Мама позвонила в двенадцать часов дня – посреди пары по искусству Византии. Зоя поняла: что-то случилось. Просто так она звонить не станет.
Мама кричала безумно и захлебчато – и захочешь, не поймешь. Кто-то умер? Отчим? Мамина мама, бабушка Галя? Не умер. Ушел. Отчим, Рома, ушел. Совсем.
Обратно в аудиторию Зоя не пошла. Неловко, да и не хочется. Надо, наверное, уйти совсем. Прогуляться немного вдоль Невы – это всегда в жилу, а потом домой. Под одеяло.
Рому она… любила? Нет, не так. Привязалась к нему за годы. Хороший мужик. Добрый. Про таких говорят – славный. Зоину жизнь задевал лишь по касательной, и за это она была ему благодарна. Как-то, проходя мимо школы, отчим увидел ее с сигаретой. Простоволосая, с синими от холода губами и мутной каплей на носу, она затягивалась какой-то ментоловой дрянью и шлюханисто выдувала дым вверх, а сама глазом косила: видит ли ее экзерсисы одиннадцатиклассник Валерка Петля. Петля стеклянно смотрел в стену.

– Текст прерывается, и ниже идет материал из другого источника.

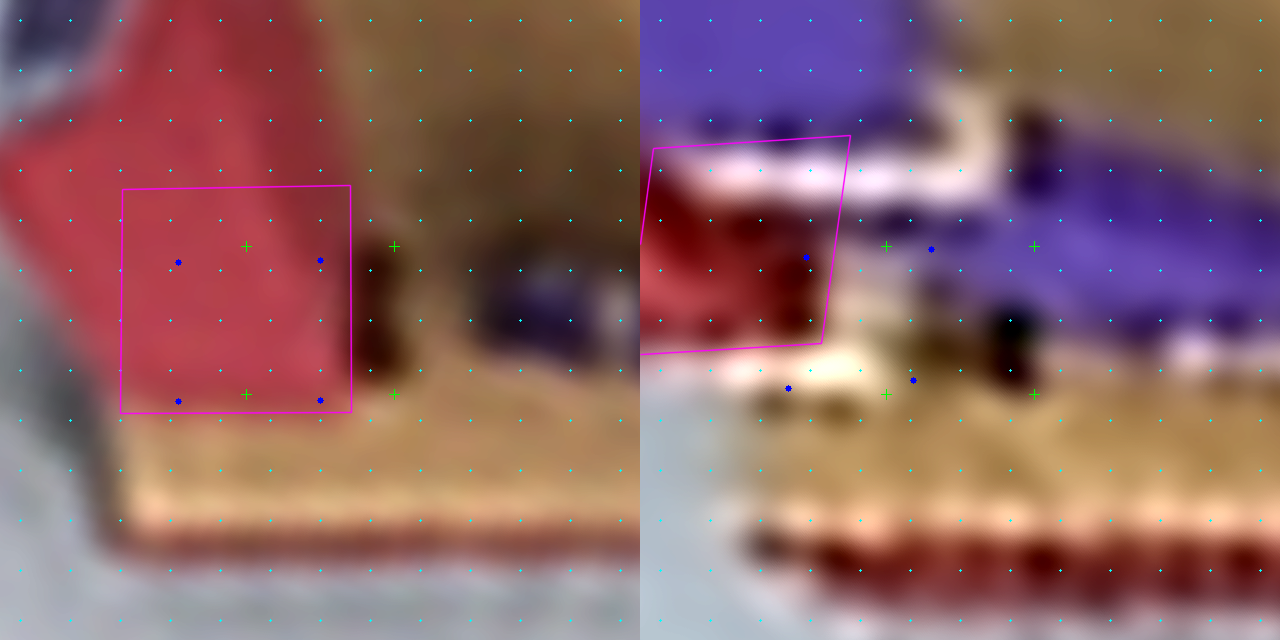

Зоя щелчком отправила окурок в сугроб и выбила из пачки следующую сигарету. Тут-то возле нее и материализовался Рома.
– Зой, – он говорил тихо и мягко, – ты б шапку надела. Заболеешь.
Она опешила: он что, не видит сигарету? Или придуривается?
– У меня в детстве было воспаление этого… как его… тройничного нерва, так я неделю от боли плакал. С тех пор форсить перестал. Надела б ты шапку, а?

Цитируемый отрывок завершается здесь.